The term death in custody is of English origin and refers to the deaths of people during a direct or indirect interaction with security forces or when they are in a situation of deprivation of liberty, whether criminal or civil).1 Although, in some cases, this occurs due to natural causes, death can also be unlawful or the result of ill-treatment or inadequate detention conditions (International Committee of the Red Cross, 2020).2
Deaths in custody therefore represent a significant challenge for the institutions responsible for the supervision and care of individuals under their jurisdiction. They are not limited only to deaths in prisons but also include deaths in residential centres, detention centres and other similar facilities.1
Recognising and addressing this problem is vital to ensure accountability and improve the living conditions of those in custody, because these deaths can violate fundamental rights of the individual, generating great media and social impact. Their circumstances affect both the family of the deceased person and the social perception of justice as well as the dignity and prestige of public officials and institutions.3
Particularly relevant are the situations in which elderly and/or disabled people, considered to be particularly vulnerable groups, are in psychiatric or mental health centres, or social-health and residential centres, because they depend on the staff for their care and well-being. There may be situations in which restraint is carried out by mechanical and/or pharmacological means, which may lead to death at that time and, therefore, a death in custody, as highlighted by Instruction 1/2022, of January 19, of the Attorney General's Office.4,5 The existence of medical care and care control protocols would be necessary to prevent negligence and ensure that people in these situations receive the necessary and appropriate care for their situation.
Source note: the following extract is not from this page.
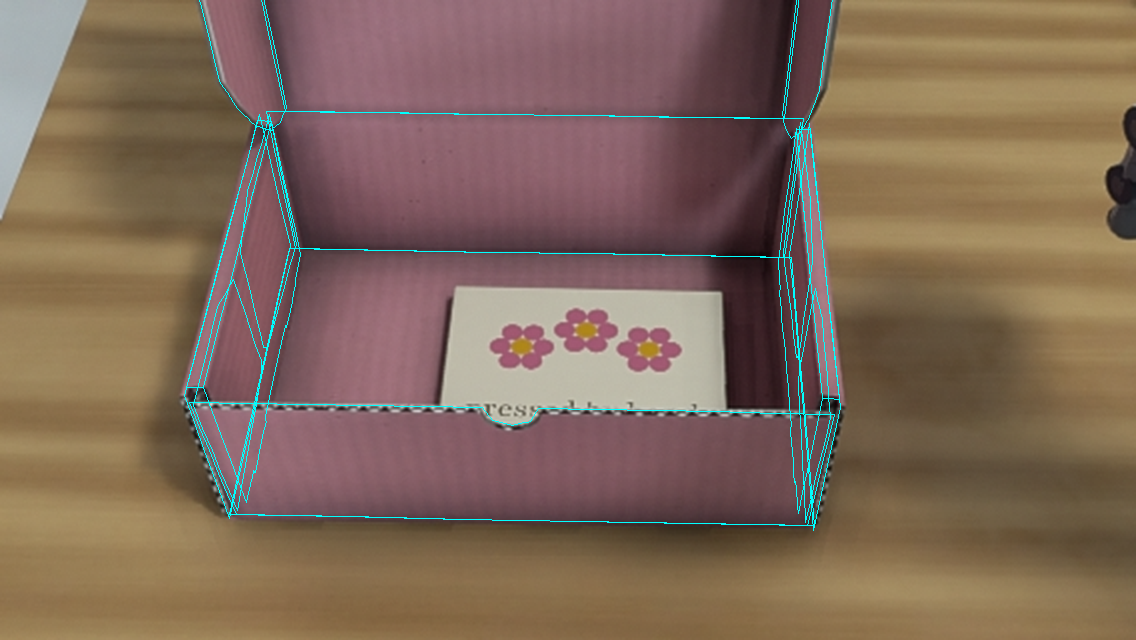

Of deaths in custody, deaths in prison are a particular area of concern due to their potentially preventable nature. According to data collected by the General Secretariat of Penitentiary Institutions of the Ministry of the Interior, which refer to all penitentiary establishments in Spain, except those located in the Autonomous Communities (AC) of Catalonia and the Basque Country, violent deaths accounted for 41.5% of the total deaths recorded in Spanish penitentiary centres in 2021.6–8
Most of these deaths are due to suicide and to adverse reactions to psychoactive substances. Factors that contribute to their occurrence include the lack of access to adequate medical care in a group with mental health problems, with the latter including most frequently substance-related disorders, and also mood disorders and psychotic disorders.9
Prison health status plays a crucial role in preventing deaths in custody. Deficiencies in access to medical services, adequate treatment for the pathologies described and health resources in general may be behind the high percentage of violent deaths in prisons and may even increase deaths from other types of potentially treatable and preventable diseases. It is essential that prisons have qualified medical personnel and sufficient resources to care for the prison population.10
As we have seen, most deaths in custody are deaths subject to forensic investigation, as required by the Criminal Procedure Act, because many are clearly violent deaths, such as deaths by suicide. However, in other cases, the deaths are susceptible to investigation due to the possible responsibility of the institutions or agents involved and become deaths suspected of criminality.11,12
Investigation is complex and requires that the forensic doctor be familiar with the standardised, and internationally recognised and accepted procedures so as to meticulously establish the cause and mechanism of death, together with the circumstances in which death occurred. When this has been fulfilled, the correct interpretations and considerations may be made.1
Furthermore, for statistical purposes, the Institutes of Legal Medicine and Forensic Sciences (IMLC for its initials in Spanish) record deaths with judicial intervention.13,14 Despite these records, it is difficult to carry out a general systematic search on deaths that occur in custody, as reflected by the National Institute of Toxicology and Forensic Sciences, and it is therefore advisable to modify the procedure for recording this type of death, in order to have reliable statistical data.8,15
In the specific case of deaths in prison, contact should be maintained between the pathology services of the IMLCF and the commissions created in penitentiary centres for the analysis of suicides. Contact should also be maintained for all deaths with judicial intervention that occur in said centres, and forensic doctors should be incorporated into the prison mortality commissions. Knowledge and monitoring of the process means that, on the one hand, medical records may be effectively closed, and, on the other hand, the processes and causes of deaths that occurred in prison may be evaluated in order to carry out preventive actions based on the results.1
In conclusion, addressing the problem of deaths in custody requires a comprehensive approach that includes improvements in medical care, the implementation of rehabilitation programmes, and the establishment of strict protocols for care and follow-up. The responsibility of the institutions in charge of the custody of individuals is to ensure their well-being and prevent avoidable deaths. Only through a firm commitment and the adoption of effective measures can the quality of life of those in custody be improved and tragedies minimised.